マリーとのすれ違っていく中でリストが他者からの評価と虚飾に溺れていく哀しさが伝わってくるのには
たまらない気持ちになりました。

初日よりも翌日の公演のほうが声がよく歌も安定しており、れいちゃんが歌うまとは言いませんが、きっと大丈夫…とほっとしました。

ダンスのシーンもあってれいちゃんにしかない軽やかさと美しさにうっとりと見入りました。

少年時代を105期のまるくん(美空真瑠)がすごく巧いと直感的に思いました。

どう巧いのかを言葉にするのが難しいのですが、音楽に愛された童たちがたくさん登場するなかで、まるくんがだけが違う、特別なものがあって、紛うことなきリストの少年時代だとわかるんです。

まるくんは新人公演ではエミール・ド・ジラルダン(本役 聖乃あすか)を演じます。

エミールは大きなナンバーもありますし、まるくんは「The Fascination」で歌声も聞かせてくれてWトリオの常連ですが大いに楽しみにしています。

マリー・ダグー伯爵夫人/星風まどか

ダグー伯爵/飛龍つかさの妻で、ダニエル・ステルンのペンネームでリストの批評をエミール/聖乃あすかの新聞に投稿したことからフランツ・リストとの恋が始まります。

貴婦人の豪奢なドレスに盛り盛りのカツラの星風まどかちゃん、とってもかわいい!
お化粧(特に眉と目元)がショーとはまた違ってお肌がツヤツヤなところが好きです。

批評を書くペンを走らせながら台詞が歌になっていくところがミュージカルらしくて、またまどかちゃんの歌唱の安定感を感じます。

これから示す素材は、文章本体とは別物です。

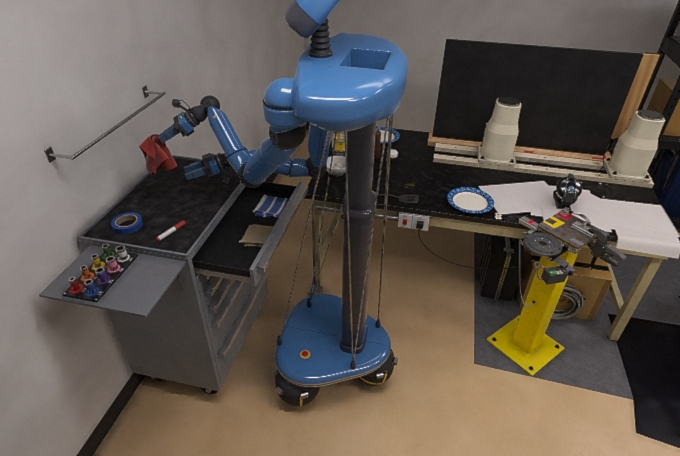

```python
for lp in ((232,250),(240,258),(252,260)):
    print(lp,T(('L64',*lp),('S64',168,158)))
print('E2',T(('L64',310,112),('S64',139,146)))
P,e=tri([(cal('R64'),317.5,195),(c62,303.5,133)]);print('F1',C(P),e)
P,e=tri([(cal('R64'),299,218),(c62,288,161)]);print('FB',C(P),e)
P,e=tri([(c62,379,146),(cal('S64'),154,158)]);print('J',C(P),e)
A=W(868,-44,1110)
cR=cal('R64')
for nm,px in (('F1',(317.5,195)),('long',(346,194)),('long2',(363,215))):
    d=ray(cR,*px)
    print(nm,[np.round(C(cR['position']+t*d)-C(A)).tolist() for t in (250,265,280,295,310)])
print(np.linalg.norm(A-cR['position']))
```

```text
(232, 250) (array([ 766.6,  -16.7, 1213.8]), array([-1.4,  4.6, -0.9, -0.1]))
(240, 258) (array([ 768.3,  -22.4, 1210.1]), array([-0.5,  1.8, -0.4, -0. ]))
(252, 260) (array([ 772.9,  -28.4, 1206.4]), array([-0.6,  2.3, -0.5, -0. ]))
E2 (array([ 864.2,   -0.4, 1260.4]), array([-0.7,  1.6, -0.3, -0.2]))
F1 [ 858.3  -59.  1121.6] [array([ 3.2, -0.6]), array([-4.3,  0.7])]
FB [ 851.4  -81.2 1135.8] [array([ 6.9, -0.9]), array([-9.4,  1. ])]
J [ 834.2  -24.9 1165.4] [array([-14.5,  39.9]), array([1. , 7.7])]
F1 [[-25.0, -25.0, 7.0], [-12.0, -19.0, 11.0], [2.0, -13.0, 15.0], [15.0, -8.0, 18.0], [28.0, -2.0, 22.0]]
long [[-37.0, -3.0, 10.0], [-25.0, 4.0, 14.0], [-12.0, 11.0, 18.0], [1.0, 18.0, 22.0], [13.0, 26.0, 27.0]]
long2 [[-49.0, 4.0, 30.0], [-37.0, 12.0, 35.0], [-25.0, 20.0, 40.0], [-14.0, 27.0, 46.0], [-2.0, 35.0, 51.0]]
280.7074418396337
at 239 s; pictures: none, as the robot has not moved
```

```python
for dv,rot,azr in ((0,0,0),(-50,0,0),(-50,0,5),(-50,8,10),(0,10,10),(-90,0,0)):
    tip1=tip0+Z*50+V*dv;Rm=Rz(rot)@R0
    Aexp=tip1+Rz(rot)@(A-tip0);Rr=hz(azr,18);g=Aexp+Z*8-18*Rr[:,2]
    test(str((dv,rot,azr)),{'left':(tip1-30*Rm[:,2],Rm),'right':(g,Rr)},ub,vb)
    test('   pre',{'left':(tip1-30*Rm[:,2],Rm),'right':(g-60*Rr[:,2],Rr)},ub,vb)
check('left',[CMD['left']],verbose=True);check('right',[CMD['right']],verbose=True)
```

白いカジュアルなドレスでのリストとのおにごっこのシーンもかわいくて和み、一方で現実をしっかりと見つける視線を持つ彼女はやがてリストと袂を分かつことになります。

駆け落ちや夢見心地の戯れ(おにごっこ、あるいはかくれんぼ)は次回本公演「うたかたの恋」に通じますが、この冷静な現実を、そして未来を見据える視線は「うたかたの恋」のマリーとは大きく異なります。

ぐっときたのはプログラムの最後のシーンの説明書きです。

1866年、ダニエル・ステルンは修道院を訪れる。
この修道院で僧職に就いているかついて”フランツ・リスト”として名声を得た男…リスト・フェレンツを訪ねるために――。

最後の場面は劇中のリストとの別れから20年近い年月が経っていますが、マリー・ダグー伯爵夫人でもマリーでもなく、魂を理解しあったダニエル・ステルンとリスト・フェレンツとの再会なのだと思うと、
やや唐突な感じがするのが惜しく、もう少し丁寧に描いてほしいと思うほどにいい場面です。

フリデリック・ショパン/水美舞斗

リストの友人であり、自らに天賦の才がないと自覚しているリストにとって叶うことのない天才としてフリデリック・ショパンは描かれています。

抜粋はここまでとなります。